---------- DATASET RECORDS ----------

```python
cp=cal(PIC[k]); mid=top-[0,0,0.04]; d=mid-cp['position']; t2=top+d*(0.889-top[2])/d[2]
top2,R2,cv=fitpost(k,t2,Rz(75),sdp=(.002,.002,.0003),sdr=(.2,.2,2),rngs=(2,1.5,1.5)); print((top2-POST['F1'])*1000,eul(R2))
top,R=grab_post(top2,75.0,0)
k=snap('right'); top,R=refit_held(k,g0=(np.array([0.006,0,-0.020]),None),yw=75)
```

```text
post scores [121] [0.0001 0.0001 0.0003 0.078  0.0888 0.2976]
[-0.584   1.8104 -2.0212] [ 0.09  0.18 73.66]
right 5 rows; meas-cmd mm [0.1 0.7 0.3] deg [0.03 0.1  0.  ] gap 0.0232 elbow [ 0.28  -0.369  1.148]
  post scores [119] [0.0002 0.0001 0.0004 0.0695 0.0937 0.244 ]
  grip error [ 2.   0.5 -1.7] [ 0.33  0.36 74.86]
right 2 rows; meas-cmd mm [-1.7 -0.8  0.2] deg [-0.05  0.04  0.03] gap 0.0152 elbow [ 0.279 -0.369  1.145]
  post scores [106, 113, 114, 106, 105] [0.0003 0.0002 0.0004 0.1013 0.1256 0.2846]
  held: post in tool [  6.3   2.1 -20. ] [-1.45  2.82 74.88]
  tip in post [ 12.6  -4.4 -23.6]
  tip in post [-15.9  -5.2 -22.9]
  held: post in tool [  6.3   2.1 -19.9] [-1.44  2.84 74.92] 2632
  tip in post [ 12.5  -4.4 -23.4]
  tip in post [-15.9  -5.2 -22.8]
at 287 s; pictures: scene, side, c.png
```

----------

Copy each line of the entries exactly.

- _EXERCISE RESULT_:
```python
cp=cal(PIC[k]); mid=top-[0,0,0.04]; d=mid-cp['position']; t2=top+d*(0.889-top[2])/d[2]
top2,R2,cv=fitpost(k,t2,Rz(75),sdp=(.002,.002,.0003),sdr=(.2,.2,2),rngs=(2,1.5,1.5)); print((top2-POST['F1'])*1000,eul(R2))
top,R=grab_post(top2,75.0,0)
k=snap('right'); top,R=refit_held(k,g0=(np.array([0.006,0,-0.020]),None),yw=75)
```

```text
post scores [121] [0.0001 0.0001 0.0003 0.078  0.0888 0.2976]
[-0.584   1.8104 -2.0212] [ 0.09  0.18 73.66]
right 5 rows; meas-cmd mm [0.1 0.7 0.3] deg [0.03 0.1  0.  ] gap 0.0232 elbow [ 0.28  -0.369  1.148]
  post scores [119] [0.0002 0.0001 0.0004 0.0695 0.0937 0.244 ]
  grip error [ 2.   0.5 -1.7] [ 0.33  0.36 74.86]
right 2 rows; meas-cmd mm [-1.7 -0.8  0.2] deg [-0.05  0.04  0.03] gap 0.0152 elbow [ 0.279 -0.369  1.145]
  post scores [106, 113, 114, 106, 105] [0.0003 0.0002 0.0004 0.1013 0.1256 0.2846]
  held: post in tool [  6.3   2.1 -20. ] [-1.45  2.82 74.88]
  tip in post [ 12.6  -4.4 -23.6]
  tip in post [-15.9  -5.2 -22.9]
  held: post in tool [  6.3   2.1 -19.9] [-1.44  2.84 74.92] 2632
  tip in post [ 12.5  -4.4 -23.4]
  tip in post [-15.9  -5.2 -22.8]
at 287 s; pictures: scene, side, c.png
```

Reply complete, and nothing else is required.